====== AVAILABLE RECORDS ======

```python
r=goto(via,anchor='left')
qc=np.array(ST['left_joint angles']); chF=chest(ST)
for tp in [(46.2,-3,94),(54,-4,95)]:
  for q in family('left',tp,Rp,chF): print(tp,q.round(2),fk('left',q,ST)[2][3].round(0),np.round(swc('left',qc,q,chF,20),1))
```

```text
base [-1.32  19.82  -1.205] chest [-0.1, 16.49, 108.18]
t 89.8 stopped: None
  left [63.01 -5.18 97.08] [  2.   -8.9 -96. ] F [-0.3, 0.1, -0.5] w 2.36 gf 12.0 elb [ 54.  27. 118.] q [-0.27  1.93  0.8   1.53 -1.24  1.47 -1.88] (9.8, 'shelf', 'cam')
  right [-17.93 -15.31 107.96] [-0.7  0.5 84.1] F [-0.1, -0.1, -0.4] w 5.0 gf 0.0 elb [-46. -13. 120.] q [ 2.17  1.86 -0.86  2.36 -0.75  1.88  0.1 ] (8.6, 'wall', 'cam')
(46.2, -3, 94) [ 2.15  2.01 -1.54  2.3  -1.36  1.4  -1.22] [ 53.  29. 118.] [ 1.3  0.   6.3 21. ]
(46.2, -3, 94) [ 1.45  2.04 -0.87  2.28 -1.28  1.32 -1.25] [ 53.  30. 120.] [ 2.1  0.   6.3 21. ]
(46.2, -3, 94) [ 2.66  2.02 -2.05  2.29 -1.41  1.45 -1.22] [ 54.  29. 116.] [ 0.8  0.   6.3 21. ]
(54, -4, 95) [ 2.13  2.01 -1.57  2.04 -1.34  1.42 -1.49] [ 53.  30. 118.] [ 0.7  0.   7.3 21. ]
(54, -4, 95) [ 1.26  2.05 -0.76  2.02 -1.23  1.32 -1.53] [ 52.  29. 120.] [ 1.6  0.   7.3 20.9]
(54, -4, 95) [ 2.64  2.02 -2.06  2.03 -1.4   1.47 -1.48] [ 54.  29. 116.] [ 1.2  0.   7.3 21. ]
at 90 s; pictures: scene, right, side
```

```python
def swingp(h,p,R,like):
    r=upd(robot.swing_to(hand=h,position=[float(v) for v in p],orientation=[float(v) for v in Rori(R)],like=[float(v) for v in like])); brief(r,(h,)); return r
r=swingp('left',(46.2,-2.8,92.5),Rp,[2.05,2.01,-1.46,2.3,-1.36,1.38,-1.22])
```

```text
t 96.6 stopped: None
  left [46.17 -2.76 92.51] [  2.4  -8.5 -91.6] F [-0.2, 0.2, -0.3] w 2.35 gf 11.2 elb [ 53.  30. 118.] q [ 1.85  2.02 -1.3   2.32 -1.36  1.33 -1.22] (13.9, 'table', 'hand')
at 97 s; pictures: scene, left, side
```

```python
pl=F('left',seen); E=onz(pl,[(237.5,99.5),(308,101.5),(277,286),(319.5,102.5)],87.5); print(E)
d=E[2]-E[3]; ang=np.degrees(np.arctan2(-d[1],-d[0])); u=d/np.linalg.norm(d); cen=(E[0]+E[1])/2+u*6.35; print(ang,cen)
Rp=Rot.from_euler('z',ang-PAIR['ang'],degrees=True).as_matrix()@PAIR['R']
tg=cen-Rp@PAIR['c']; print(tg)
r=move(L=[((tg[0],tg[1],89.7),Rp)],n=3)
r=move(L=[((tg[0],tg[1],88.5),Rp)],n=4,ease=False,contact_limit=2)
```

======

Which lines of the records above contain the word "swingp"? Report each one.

def swingp(h,p,R,like):
r=swingp('left',(46.2,-2.8,92.5),Rp,[2.05,2.01,-1.46,2.3,-1.36,1.38,-1.22])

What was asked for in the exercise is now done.